Agent describes Internet pharmacy operations

AP Business Writer

A Web site offered to pay a pharmacist $5 plus expenses for each online prescription he filled as hundreds of requests poured each day, a drug agent testified Tuesday.

The testimony at a hearing on a shuttered pharmacy's attempt to regain its federal license indicates the profit potential in a burgeoning Internet-based drug system that requires no doctor visits.

The pharmacist who declined the $5-per-order offer was interviewed in an investigation into diet and sleep drug prescriptions filled for people who answer online questionnaires.

Rx Network of South Florida was shut down Oct. 22 when the Drug Enforcement Administration raided its office and carted away bags full of diet pills.

Less than two weeks before, Lifeline, another pharmacy that filled online orders in the same complex was raided and shut down.

U.S. District Judge William Zloch said he would rule this week after hearing Rx Network's challenge to the DEA's civil enforcement action. A different judge has rejected Lifeline's attempt to reinstate its license.

Lifeline filled orders for diet and sleep aids. Rx Network shipped only diet drugs, primarily the stimulant Bontril.

The investigation began in March 2002 after a diet drug maker told the DEA in Washington that it saw a national magazine ad by a Web site offering its product without a doctor's visit.

DEA agent Donna Richards described two Web sites that offered the drugs.
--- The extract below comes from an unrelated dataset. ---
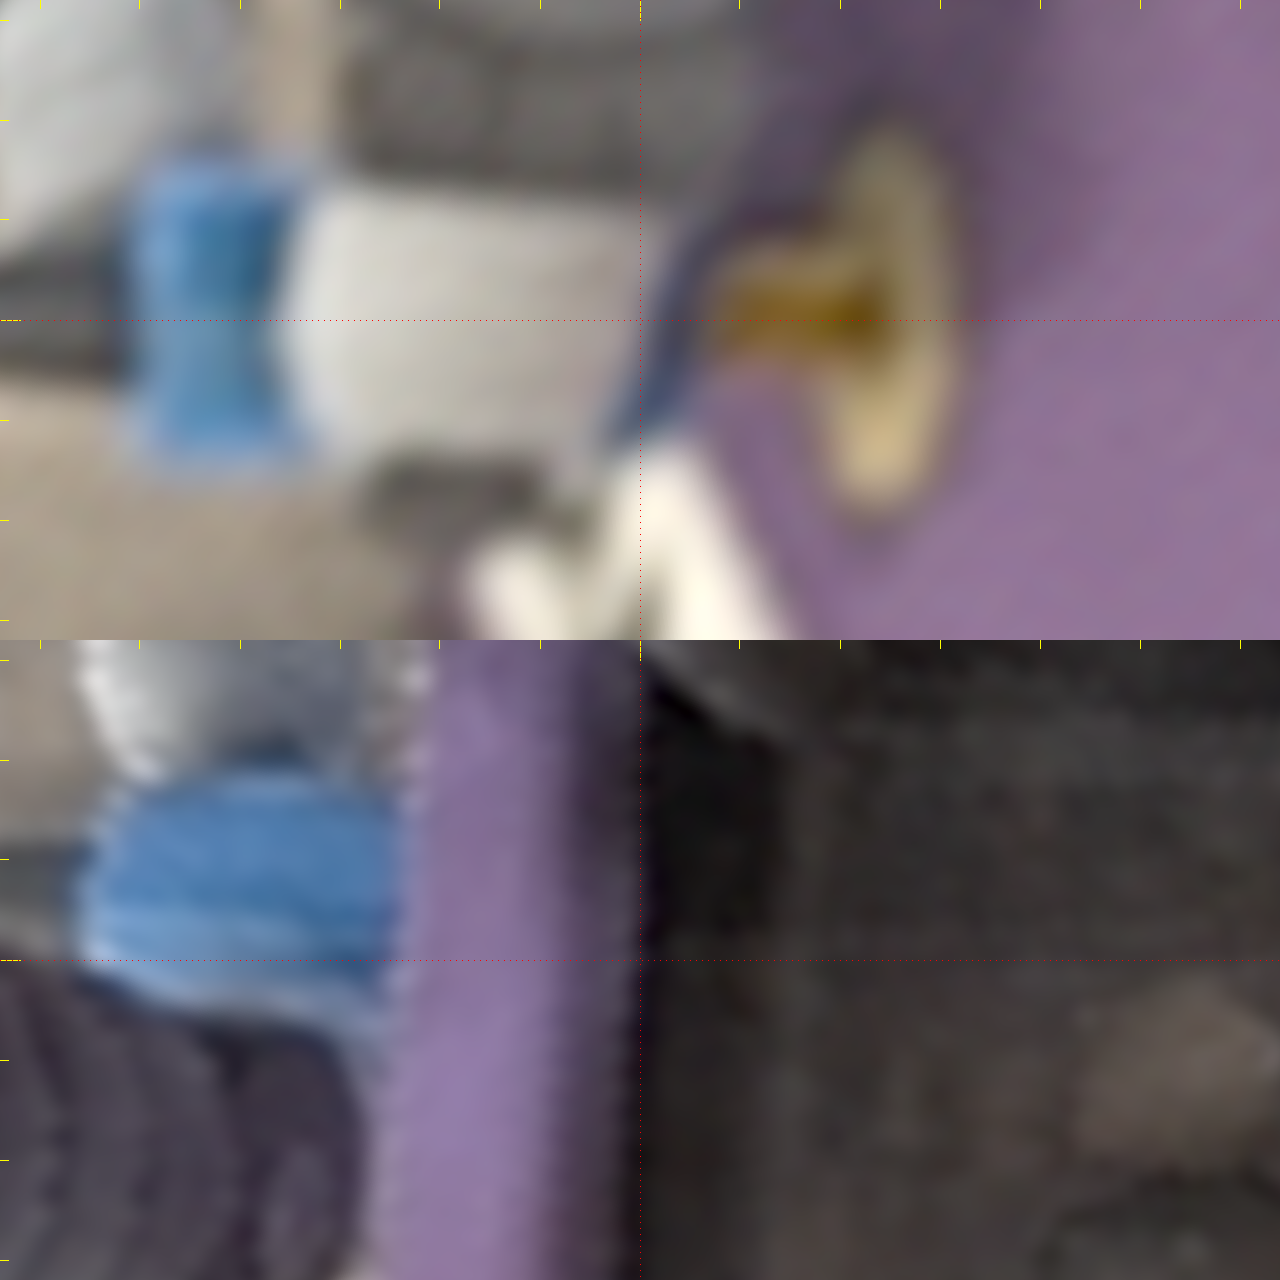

One of them offered to supply a veteran pharmacist with computers, vials and FedEx packaging to launch the business.

Richards testified that agents placed eight orders and received six of them from Rx Network. One went to a Mailboxes Etc office in North Carolina.
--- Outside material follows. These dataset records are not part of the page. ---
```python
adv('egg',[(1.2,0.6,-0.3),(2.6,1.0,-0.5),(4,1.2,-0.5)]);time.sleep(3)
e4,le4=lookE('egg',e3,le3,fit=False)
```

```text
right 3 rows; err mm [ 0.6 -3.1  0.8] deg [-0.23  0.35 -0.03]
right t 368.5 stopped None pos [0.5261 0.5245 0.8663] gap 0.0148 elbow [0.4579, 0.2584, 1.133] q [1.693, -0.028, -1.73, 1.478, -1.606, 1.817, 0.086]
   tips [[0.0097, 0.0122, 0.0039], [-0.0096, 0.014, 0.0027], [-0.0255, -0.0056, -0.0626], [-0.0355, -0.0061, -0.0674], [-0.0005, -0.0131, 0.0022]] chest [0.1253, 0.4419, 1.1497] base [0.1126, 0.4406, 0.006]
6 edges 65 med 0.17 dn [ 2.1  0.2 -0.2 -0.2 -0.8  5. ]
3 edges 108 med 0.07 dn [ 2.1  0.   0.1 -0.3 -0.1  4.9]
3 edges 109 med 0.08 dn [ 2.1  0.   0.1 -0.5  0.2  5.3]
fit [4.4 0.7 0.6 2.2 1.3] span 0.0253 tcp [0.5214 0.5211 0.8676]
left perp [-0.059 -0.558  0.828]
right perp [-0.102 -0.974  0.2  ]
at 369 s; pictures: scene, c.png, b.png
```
On the latest order this month, Richards said, "It had gone through the Internet, supposedly through the doctor, through the pharmacy and to the FedEx location in less than an hour."

When another order was rejected in February based on her height and weight, she said she added 25 pounds, "clicked on the submit button and the order went through."
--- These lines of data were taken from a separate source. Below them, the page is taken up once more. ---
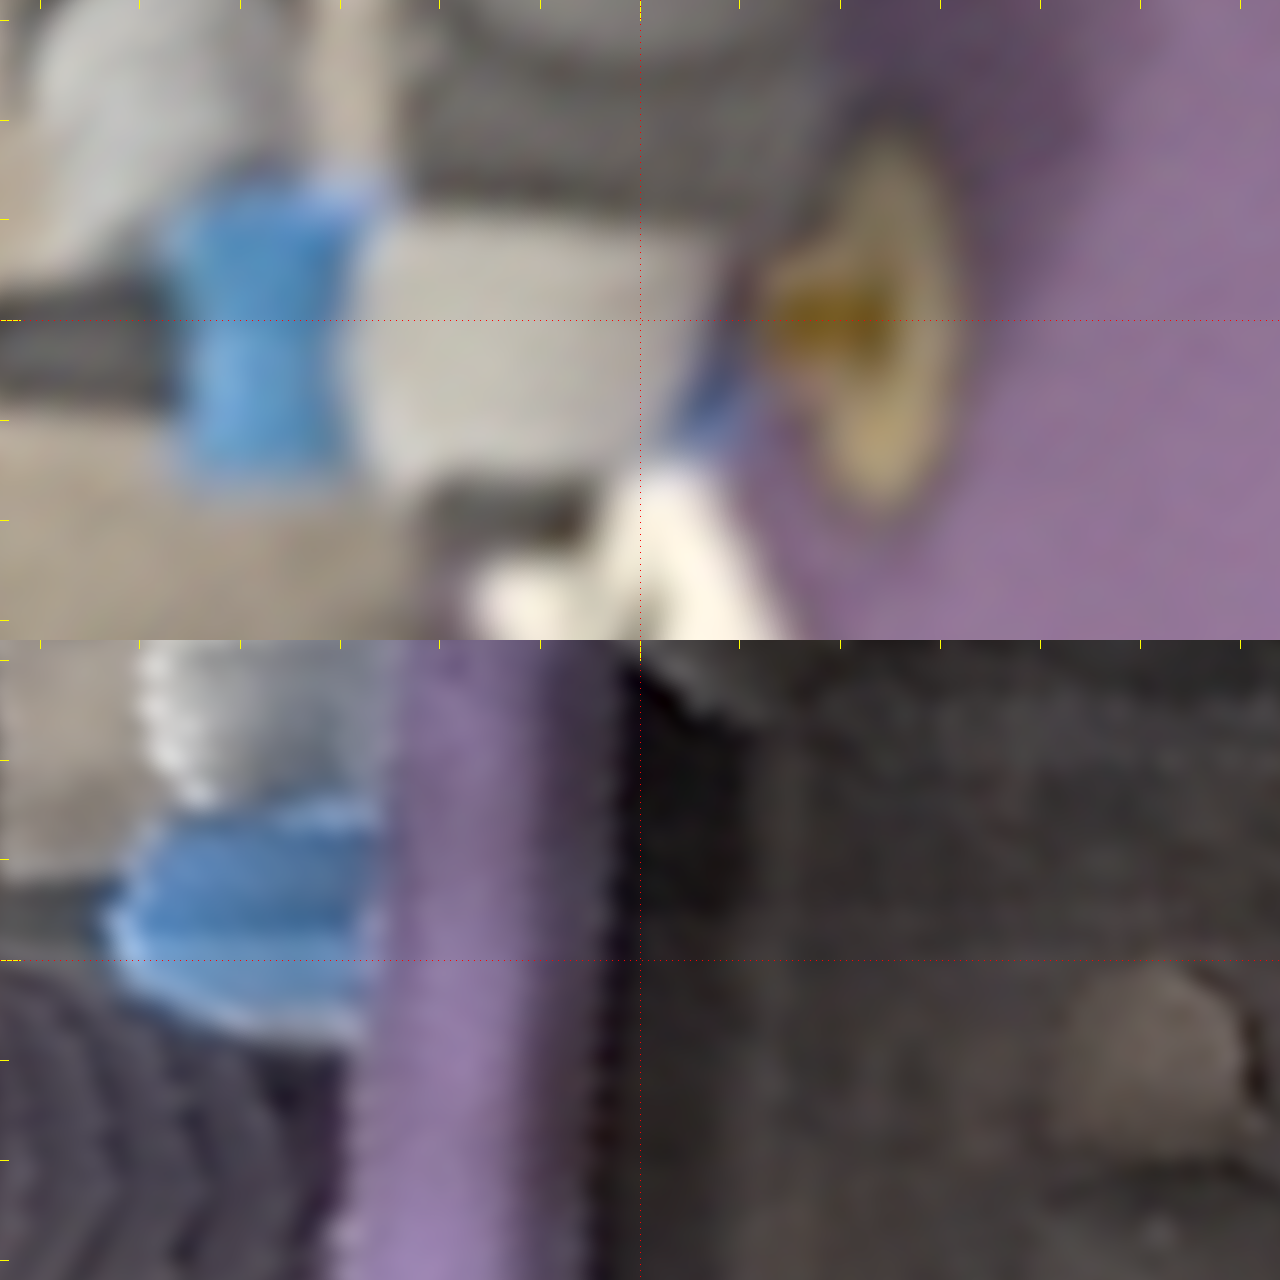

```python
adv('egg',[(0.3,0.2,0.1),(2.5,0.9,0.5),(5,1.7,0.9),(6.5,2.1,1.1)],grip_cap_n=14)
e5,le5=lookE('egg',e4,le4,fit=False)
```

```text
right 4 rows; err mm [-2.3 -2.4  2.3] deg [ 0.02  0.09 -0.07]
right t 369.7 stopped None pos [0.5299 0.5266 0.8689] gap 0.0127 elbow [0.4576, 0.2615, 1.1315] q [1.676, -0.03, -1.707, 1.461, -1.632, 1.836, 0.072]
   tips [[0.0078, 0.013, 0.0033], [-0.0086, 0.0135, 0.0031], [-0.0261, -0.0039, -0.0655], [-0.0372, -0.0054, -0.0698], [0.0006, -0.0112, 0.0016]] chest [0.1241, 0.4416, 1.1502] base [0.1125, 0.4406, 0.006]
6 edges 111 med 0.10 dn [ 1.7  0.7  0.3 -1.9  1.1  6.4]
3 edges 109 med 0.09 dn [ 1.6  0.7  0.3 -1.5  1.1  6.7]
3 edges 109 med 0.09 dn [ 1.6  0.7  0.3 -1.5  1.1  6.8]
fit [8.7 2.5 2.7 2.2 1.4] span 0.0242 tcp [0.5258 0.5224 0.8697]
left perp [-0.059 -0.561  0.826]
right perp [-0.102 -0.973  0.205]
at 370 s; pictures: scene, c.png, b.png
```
Mary Pu, Rx Network's pharmacy department manager, testified that she recalled the names of four physicians who authorized the online prescriptions.

She said she waited until a state attempt to shut down the company failed earlier this year before accepting the job.

She and Rod Presnell, former executive director of the Florida Board of Pharmacy, testified that they believed the prescriptions were valid under federal and state regulations.

The DEA's order to close Rx Network claimed it posed an imminent danger to public health and safety.

Under that standard and accounting for endemic prescription fraud, Rx Network attorney Sean Ellsworth said, "The DEA would have to close down every pharmacy, retail, mail order, every pharmacy."

But Assistant U.S. Attorney Marilynn Lindsay argued Rx Network "is throwing up a smoke screen in the court's eyes."

Rx Network has dispensed more than 19 million doses of drugs since it received its license in February 2001, the DEA said.

Pu estimated the company filled an average of about 500 online orders a day.